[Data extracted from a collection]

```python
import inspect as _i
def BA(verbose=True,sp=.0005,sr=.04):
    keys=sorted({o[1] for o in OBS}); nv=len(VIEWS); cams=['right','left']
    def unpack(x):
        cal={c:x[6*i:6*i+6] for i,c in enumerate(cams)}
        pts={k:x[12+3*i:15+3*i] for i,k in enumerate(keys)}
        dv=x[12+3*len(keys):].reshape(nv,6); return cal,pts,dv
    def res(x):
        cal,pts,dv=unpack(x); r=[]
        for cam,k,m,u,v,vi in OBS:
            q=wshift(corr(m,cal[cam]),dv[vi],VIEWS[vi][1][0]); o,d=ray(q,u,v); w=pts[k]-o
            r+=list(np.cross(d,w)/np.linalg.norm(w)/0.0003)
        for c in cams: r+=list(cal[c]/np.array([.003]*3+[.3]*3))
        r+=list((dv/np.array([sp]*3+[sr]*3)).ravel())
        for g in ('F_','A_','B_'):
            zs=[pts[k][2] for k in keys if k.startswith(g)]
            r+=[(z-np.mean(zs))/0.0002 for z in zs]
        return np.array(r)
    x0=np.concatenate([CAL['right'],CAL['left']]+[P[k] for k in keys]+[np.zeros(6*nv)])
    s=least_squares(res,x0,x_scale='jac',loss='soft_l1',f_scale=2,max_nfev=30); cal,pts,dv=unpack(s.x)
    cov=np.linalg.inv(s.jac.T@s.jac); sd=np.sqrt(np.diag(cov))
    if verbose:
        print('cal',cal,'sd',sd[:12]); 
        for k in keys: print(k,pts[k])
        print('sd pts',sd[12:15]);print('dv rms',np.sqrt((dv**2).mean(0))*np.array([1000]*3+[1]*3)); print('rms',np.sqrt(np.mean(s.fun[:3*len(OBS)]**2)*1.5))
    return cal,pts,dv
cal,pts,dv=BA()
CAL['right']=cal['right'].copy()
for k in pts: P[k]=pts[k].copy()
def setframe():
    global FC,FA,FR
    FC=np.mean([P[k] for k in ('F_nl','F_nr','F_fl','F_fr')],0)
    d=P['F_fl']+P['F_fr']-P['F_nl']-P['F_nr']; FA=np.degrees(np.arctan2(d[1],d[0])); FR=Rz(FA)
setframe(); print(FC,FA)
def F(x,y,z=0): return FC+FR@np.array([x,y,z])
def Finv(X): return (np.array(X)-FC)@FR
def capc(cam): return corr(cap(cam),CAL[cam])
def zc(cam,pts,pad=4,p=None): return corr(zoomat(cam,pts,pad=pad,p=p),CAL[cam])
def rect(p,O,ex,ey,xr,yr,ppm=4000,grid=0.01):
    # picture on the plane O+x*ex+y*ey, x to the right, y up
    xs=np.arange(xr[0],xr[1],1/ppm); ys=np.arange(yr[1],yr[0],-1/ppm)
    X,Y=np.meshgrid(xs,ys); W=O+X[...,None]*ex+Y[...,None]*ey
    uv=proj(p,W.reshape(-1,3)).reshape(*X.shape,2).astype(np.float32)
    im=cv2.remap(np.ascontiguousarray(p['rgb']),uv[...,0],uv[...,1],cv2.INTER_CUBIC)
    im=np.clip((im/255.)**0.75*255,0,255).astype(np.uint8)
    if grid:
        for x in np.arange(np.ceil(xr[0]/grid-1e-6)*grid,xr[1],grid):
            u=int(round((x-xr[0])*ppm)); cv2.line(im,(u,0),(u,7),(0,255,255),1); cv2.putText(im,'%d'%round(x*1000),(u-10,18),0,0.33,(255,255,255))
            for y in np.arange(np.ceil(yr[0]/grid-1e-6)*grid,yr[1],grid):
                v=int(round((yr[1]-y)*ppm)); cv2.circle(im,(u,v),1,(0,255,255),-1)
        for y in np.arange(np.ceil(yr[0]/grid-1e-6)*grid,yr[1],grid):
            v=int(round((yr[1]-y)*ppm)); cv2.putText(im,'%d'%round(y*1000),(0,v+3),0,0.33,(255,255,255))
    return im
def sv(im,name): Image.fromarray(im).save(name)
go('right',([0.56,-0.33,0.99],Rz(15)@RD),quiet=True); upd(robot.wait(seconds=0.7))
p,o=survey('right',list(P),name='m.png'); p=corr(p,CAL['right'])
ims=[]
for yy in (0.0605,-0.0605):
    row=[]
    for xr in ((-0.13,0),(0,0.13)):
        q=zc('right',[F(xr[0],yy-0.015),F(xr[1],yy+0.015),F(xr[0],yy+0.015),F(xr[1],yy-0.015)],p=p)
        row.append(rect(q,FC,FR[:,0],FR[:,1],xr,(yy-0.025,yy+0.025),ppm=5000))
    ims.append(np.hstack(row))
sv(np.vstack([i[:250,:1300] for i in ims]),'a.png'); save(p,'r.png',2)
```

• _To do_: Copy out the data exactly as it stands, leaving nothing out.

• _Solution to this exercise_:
```python
import inspect as _i
def BA(verbose=True,sp=.0005,sr=.04):
    keys=sorted({o[1] for o in OBS}); nv=len(VIEWS); cams=['right','left']
    def unpack(x):
        cal={c:x[6*i:6*i+6] for i,c in enumerate(cams)}
        pts={k:x[12+3*i:15+3*i] for i,k in enumerate(keys)}
        dv=x[12+3*len(keys):].reshape(nv,6); return cal,pts,dv
    def res(x):
        cal,pts,dv=unpack(x); r=[]
        for cam,k,m,u,v,vi in OBS:
            q=wshift(corr(m,cal[cam]),dv[vi],VIEWS[vi][1][0]); o,d=ray(q,u,v); w=pts[k]-o
            r+=list(np.cross(d,w)/np.linalg.norm(w)/0.0003)
        for c in cams: r+=list(cal[c]/np.array([.003]*3+[.3]*3))
        r+=list((dv/np.array([sp]*3+[sr]*3)).ravel())
        for g in ('F_','A_','B_'):
            zs=[pts[k][2] for k in keys if k.startswith(g)]
            r+=[(z-np.mean(zs))/0.0002 for z in zs]
        return np.array(r)
    x0=np.concatenate([CAL['right'],CAL['left']]+[P[k] for k in keys]+[np.zeros(6*nv)])
    s=least_squares(res,x0,x_scale='jac',loss='soft_l1',f_scale=2,max_nfev=30); cal,pts,dv=unpack(s.x)
    cov=np.linalg.inv(s.jac.T@s.jac); sd=np.sqrt(np.diag(cov))
    if verbose:
        print('cal',cal,'sd',sd[:12]); 
        for k in keys: print(k,pts[k])
        print('sd pts',sd[12:15]);print('dv rms',np.sqrt((dv**2).mean(0))*np.array([1000]*3+[1]*3)); print('rms',np.sqrt(np.mean(s.fun[:3*len(OBS)]**2)*1.5))
    return cal,pts,dv
cal,pts,dv=BA()
CAL['right']=cal['right'].copy()
for k in pts: P[k]=pts[k].copy()
def setframe():
    global FC,FA,FR
    FC=np.mean([P[k] for k in ('F_nl','F_nr','F_fl','F_fr')],0)
    d=P['F_fl']+P['F_fr']-P['F_nl']-P['F_nr']; FA=np.degrees(np.arctan2(d[1],d[0])); FR=Rz(FA)
setframe(); print(FC,FA)
def F(x,y,z=0): return FC+FR@np.array([x,y,z])
def Finv(X): return (np.array(X)-FC)@FR
def capc(cam): return corr(cap(cam),CAL[cam])
def zc(cam,pts,pad=4,p=None): return corr(zoomat(cam,pts,pad=pad,p=p),CAL[cam])
def rect(p,O,ex,ey,xr,yr,ppm=4000,grid=0.01):
    # picture on the plane O+x*ex+y*ey, x to the right, y up
    xs=np.arange(xr[0],xr[1],1/ppm); ys=np.arange(yr[1],yr[0],-1/ppm)
    X,Y=np.meshgrid(xs,ys); W=O+X[...,None]*ex+Y[...,None]*ey
    uv=proj(p,W.reshape(-1,3)).reshape(*X.shape,2).astype(np.float32)
    im=cv2.remap(np.ascontiguousarray(p['rgb']),uv[...,0],uv[...,1],cv2.INTER_CUBIC)
    im=np.clip((im/255.)**0.75*255,0,255).astype(np.uint8)
    if grid:
        for x in np.arange(np.ceil(xr[0]/grid-1e-6)*grid,xr[1],grid):
            u=int(round((x-xr[0])*ppm)); cv2.line(im,(u,0),(u,7),(0,255,255),1); cv2.putText(im,'%d'%round(x*1000),(u-10,18),0,0.33,(255,255,255))
            for y in np.arange(np.ceil(yr[0]/grid-1e-6)*grid,yr[1],grid):
                v=int(round((yr[1]-y)*ppm)); cv2.circle(im,(u,v),1,(0,255,255),-1)
        for y in np.arange(np.ceil(yr[0]/grid-1e-6)*grid,yr[1],grid):
            v=int(round((yr[1]-y)*ppm)); cv2.putText(im,'%d'%round(y*1000),(0,v+3),0,0.33,(255,255,255))
    return im
def sv(im,name): Image.fromarray(im).save(name)
go('right',([0.56,-0.33,0.99],Rz(15)@RD),quiet=True); upd(robot.wait(seconds=0.7))
p,o=survey('right',list(P),name='m.png'); p=corr(p,CAL['right'])
ims=[]
for yy in (0.0605,-0.0605):
    row=[]
    for xr in ((-0.13,0),(0,0.13)):
        q=zc('right',[F(xr[0],yy-0.015),F(xr[1],yy+0.015),F(xr[0],yy+0.015),F(xr[1],yy-0.015)],p=p)
        row.append(rect(q,FC,FR[:,0],FR[:,1],xr,(yy-0.025,yy+0.025),ppm=5000))
    ims.append(np.hstack(row))
sv(np.vstack([i[:250,:1300] for i in ims]),'a.png'); save(p,'r.png',2)
```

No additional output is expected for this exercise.